Plaintiffs’ vague allegation that
[u]pon information and belief, employees and/or agents of CSX knew that Mr. Menard had been injured by the rail switch and had sufficient time to take action to prevent further injury to him

is insufficient. (Id. ¶ 19.) Plaintiffs do not allege that Mr. Menard saw any employees in the vicinity of the railroad switch when he was injured, that he called to anyone for help, or that any specific person saw Mr. Menard’s peril. Furthermore, Plaintiffs still fail to allege what “highly dangerous rail operations” Defendant persisted in after Mr. Menard’s first injury. As in the original Complaint, there is nothing in the proposed amended Complaint to suggest that Defendant was engaging in anything other than ordinary rail operations. Finally, nothing in the Complaint supports Plaintiffs’ allegation that Defendant had time to stop its ordinary rail operations to prevent further injury, even if the law required it to do so. The Complaint does not even allege how much time passed between Mr. Menard’s first and second injuries. Thus, the proposed amended Complaint fails to state a claim for negligence.

3. Loss of Consortium.

The proposed amended Complaint does allege that Mr. Menard was financially dependent upon his mother for support (id. ¶ 52.), as is required under Massachusetts law for a claim of loss of consortium by the parent of an adult child. Mass. Gen. Laws. ch. 231, § 85X. However, because the proposed amended Complaint fails to state any underlying claims for liability, the loss of consortium claim fails as a matter of law.
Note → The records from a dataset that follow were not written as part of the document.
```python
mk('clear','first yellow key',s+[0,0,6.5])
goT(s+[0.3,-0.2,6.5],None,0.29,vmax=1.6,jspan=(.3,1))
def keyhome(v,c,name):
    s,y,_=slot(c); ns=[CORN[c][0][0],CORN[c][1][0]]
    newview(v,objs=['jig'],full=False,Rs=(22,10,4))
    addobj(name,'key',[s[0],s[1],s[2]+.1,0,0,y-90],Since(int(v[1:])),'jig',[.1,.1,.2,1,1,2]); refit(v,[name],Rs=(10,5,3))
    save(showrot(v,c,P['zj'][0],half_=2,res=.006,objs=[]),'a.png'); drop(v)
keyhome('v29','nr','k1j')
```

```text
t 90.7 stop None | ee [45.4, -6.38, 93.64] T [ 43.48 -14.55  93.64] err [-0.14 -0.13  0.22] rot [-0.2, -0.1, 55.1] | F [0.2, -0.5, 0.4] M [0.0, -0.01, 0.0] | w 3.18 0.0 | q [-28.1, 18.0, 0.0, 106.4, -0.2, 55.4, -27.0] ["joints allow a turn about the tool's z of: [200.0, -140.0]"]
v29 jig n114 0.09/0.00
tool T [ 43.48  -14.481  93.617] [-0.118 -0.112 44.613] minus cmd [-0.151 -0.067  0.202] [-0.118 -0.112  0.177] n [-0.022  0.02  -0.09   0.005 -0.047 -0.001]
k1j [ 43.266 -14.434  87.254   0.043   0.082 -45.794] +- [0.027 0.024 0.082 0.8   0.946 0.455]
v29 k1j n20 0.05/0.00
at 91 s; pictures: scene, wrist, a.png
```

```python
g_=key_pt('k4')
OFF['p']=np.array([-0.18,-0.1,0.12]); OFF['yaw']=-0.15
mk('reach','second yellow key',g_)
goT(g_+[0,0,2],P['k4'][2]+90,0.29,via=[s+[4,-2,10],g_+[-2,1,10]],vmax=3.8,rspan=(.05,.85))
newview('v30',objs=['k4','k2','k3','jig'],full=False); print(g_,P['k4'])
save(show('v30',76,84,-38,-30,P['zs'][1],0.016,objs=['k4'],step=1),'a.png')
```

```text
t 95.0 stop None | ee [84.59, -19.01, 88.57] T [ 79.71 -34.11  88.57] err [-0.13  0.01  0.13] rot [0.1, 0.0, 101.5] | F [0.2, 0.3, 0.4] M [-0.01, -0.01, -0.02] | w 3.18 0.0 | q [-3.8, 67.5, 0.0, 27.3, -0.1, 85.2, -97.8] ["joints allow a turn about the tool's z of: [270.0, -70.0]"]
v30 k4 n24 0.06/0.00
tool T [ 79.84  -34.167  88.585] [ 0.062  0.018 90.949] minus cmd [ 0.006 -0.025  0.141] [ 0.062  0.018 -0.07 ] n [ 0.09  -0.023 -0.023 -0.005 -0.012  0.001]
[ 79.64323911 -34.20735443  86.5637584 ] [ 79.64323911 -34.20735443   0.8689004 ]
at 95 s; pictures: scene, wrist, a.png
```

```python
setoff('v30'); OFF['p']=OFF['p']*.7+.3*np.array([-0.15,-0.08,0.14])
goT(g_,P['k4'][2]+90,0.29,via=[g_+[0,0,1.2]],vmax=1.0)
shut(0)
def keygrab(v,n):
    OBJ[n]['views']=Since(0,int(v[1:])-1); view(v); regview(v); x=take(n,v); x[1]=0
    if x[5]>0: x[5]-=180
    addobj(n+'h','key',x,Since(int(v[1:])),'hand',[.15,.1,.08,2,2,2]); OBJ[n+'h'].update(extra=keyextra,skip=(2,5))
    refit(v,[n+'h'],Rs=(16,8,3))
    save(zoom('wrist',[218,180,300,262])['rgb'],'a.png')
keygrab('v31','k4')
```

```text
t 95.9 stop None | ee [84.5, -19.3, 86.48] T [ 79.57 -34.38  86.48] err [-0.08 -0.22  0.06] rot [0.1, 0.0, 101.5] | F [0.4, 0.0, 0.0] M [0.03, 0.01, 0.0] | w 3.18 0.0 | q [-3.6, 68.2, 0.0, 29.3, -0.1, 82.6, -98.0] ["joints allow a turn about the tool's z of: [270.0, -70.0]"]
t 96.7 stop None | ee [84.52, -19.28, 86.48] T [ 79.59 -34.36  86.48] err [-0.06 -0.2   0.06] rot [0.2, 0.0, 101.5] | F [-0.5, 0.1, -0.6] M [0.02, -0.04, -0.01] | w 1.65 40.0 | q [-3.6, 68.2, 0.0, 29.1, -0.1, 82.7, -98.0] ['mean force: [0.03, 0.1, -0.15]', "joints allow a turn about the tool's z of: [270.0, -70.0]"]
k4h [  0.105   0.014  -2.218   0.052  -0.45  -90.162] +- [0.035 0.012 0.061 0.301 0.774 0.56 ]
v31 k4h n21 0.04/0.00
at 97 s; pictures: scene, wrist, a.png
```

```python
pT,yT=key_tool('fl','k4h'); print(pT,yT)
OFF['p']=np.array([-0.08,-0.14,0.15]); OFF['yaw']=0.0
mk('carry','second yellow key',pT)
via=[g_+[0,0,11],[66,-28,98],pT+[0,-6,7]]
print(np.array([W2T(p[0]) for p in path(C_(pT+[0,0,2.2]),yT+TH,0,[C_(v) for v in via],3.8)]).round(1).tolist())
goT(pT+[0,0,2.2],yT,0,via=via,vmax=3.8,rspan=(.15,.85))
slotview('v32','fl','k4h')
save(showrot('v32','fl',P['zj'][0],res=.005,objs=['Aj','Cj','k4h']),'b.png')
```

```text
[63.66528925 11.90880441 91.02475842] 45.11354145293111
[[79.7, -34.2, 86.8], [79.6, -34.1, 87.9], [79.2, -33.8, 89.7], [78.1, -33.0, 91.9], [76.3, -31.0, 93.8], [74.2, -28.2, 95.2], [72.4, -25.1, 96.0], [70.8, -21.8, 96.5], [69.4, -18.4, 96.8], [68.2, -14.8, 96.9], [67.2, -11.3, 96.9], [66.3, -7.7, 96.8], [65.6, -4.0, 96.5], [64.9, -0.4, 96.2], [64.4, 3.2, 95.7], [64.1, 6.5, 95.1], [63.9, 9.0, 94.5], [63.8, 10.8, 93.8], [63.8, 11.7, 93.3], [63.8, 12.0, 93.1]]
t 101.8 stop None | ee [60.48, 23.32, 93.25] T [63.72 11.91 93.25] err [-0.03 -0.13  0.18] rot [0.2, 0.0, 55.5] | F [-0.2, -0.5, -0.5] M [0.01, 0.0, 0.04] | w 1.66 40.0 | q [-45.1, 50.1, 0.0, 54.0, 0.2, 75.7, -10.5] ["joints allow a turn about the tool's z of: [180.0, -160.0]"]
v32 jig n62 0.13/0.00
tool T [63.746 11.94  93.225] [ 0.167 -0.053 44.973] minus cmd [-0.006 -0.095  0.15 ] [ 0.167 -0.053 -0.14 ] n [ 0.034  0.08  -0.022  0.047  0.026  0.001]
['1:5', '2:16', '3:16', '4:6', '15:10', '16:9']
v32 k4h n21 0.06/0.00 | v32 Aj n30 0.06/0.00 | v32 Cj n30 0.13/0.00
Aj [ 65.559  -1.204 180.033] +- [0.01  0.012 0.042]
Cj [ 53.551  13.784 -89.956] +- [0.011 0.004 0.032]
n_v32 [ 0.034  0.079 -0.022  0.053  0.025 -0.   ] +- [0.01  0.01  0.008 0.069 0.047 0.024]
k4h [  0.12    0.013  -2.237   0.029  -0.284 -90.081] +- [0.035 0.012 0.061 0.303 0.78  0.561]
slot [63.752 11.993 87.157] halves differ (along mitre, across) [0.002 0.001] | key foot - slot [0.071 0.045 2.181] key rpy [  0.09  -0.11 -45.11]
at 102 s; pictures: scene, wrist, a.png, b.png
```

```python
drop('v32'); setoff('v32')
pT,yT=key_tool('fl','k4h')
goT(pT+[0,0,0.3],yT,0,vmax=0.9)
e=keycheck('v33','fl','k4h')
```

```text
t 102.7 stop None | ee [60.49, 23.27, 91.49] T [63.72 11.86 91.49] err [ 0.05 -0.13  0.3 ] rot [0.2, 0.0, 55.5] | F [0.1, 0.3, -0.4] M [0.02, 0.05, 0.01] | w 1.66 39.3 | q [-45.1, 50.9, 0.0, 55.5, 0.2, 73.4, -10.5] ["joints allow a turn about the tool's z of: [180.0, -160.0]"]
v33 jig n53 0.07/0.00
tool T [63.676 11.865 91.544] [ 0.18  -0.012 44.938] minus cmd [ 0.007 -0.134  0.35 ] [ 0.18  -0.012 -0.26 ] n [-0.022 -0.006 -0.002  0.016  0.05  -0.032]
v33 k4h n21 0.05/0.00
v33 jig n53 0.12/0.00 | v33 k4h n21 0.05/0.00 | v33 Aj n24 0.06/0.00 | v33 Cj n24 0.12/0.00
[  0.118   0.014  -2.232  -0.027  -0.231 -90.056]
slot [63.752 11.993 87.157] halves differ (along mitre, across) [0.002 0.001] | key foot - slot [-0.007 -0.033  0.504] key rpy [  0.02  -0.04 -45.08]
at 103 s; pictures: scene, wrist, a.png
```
*429The proposed amended Complaint also fails to state claims for intentional or negligent infliction of emotional distress for the same reasons as the original Complaint.

IV. CONCLUSION

There is no question that this was an appalling accident, and Plaintiff suffered heartbreaking injuries. It would, however, be false compassion to permit this case to proceed through the distress and disruption of the litigation process when the facts as alleged simply are insufficient to support a verdict in favor of Plaintiff.

For the foregoing reasons, Defendant’s Motion to Dismiss (Dkt. No. 11) is hereby ALLOWED. Plaintiffs’ Motion to Amend the Complaint (Dkt. No. 19) is hereby DENIED as futile. The clerk will enter judgment for Defendant. This case may now be closed.

It is So Ordered.

. As will be seen, the proposed amended Complaint does not assist Plaintiff on this issue. It adds the facts that Plaintiff actually managed to free himself from the switch that initially injured him and travel some distance before falling under the train and suffering further injuries. These additional allegations suggest that, in some sense, Plaintiff was not trapped.